Ticking Clock

McKinley wants to rescue pension fund

Since 2013, U.S. Rep. David McKinley has been introducing bills aimed at rescuing the pension program covering 105,000 active and retired coal miners. McKinley, R-W.Va., is aware that no later than 2022, perhaps sooner, the retirement fund will become insolvent, leaving tens of thousands of retired miners and their families in deep, deep trouble.

Reluctance by many of McKinley’s peers in the House is understandable. The United Mine Workers of America Pension Plan is not the only private-sector retirement fund in financial difficulty. Using taxpayers’ money to bail out one would lead to calls that the same be done for others.

But the congressman is right to point out that while many other pension systems are beleaguered, none faces insolvency as soon as that covering the miners.

Last year, McKinley was successful in convincing fellow lawmakers to provide a mechanism to prevent insolvency of the health insurance program for retired miners.

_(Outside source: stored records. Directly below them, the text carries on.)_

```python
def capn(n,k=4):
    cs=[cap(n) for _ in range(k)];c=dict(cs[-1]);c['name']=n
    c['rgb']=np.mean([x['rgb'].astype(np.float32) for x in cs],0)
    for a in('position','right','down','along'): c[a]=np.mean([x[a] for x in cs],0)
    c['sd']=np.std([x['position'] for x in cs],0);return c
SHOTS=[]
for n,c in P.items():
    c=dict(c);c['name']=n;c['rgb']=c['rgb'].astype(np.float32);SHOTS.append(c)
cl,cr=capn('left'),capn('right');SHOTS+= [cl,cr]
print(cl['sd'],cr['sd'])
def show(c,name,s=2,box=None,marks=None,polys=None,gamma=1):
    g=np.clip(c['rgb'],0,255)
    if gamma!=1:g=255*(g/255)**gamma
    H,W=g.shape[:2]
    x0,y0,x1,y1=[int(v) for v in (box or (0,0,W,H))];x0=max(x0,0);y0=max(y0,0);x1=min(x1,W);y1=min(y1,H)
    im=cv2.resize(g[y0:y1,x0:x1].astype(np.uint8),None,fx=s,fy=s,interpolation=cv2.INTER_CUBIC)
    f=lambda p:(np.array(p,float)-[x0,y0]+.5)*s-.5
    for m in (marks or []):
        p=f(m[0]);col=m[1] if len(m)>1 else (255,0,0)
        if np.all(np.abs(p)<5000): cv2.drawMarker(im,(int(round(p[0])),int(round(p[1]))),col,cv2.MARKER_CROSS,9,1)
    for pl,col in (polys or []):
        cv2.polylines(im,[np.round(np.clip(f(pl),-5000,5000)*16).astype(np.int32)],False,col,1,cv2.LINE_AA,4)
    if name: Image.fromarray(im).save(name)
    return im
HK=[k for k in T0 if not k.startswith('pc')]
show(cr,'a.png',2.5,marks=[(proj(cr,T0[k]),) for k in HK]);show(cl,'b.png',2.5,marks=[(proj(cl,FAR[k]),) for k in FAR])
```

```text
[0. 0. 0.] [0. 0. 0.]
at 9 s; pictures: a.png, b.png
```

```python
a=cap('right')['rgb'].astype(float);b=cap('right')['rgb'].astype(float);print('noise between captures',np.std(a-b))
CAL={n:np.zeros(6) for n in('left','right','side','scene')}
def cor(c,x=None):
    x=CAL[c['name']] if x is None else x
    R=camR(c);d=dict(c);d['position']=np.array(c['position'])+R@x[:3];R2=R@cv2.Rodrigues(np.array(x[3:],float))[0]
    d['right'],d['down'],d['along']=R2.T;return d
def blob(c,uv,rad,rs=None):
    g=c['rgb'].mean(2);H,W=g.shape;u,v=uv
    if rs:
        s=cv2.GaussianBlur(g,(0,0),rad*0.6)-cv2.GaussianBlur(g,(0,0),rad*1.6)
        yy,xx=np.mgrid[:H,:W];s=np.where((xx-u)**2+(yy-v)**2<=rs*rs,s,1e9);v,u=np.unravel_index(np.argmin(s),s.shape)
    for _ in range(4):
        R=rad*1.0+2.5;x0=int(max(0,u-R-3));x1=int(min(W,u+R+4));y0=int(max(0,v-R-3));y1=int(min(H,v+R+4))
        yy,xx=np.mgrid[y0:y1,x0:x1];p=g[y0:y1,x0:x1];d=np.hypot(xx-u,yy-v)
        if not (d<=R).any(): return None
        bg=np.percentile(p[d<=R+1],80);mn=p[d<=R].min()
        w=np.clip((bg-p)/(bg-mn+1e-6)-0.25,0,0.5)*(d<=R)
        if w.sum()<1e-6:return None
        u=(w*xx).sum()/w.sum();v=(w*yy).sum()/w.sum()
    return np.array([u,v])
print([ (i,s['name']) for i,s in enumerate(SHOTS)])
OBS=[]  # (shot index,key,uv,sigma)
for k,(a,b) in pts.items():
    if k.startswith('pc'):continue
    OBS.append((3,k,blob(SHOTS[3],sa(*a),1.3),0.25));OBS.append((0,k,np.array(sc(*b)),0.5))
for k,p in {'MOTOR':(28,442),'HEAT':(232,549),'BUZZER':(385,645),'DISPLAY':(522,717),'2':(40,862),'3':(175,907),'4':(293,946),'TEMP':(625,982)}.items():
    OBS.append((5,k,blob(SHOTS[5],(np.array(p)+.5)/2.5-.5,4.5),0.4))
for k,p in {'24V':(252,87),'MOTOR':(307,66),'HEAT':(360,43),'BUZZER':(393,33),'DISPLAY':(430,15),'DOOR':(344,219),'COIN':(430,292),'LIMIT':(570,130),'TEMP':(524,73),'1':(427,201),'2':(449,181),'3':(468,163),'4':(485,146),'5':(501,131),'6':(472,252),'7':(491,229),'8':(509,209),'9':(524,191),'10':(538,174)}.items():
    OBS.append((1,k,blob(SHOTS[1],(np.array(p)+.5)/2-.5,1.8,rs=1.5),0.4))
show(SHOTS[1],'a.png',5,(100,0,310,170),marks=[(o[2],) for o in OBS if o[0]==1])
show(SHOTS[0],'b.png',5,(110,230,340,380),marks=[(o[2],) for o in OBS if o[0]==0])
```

That preserved benefits for an estimated 22,000 retirees and their families.

So it is not as if lawmakers are blind to the dilemma in which so many miners find themselves.

But action is needed, and soon, to save the pension system.

Earlier this week, McKinley led an initiative under which 25 representatives signed a letter to the congressional Joint Select Committee on the Solvency of Multi-Employer Pension Plans. Every member of the House from West Virginia, along with Reps. Bill Johnson and Bob Gibbs, both R-Ohio, signed it.

The signatories reminded committee members that the miners’ pension plan is far from a lavish one. The average monthly retirement check paid out is just $582 a month.

Yet without that, it is difficult to understand how many retirees will be able to pay the bills.

McKinley and the other signatories also pointed out that unless Congress comes up with a solution, the cost to taxpayers later could be enormous. That is because if the miners’ fund goes broke, the taxpayer-funded Pension Benefit Guaranty Corp. may have to step in.

It has been five years since McKinley began trying to convince other lawmakers of the need to rescue the miners’ pension fund. It is long past time to end the uncertainty.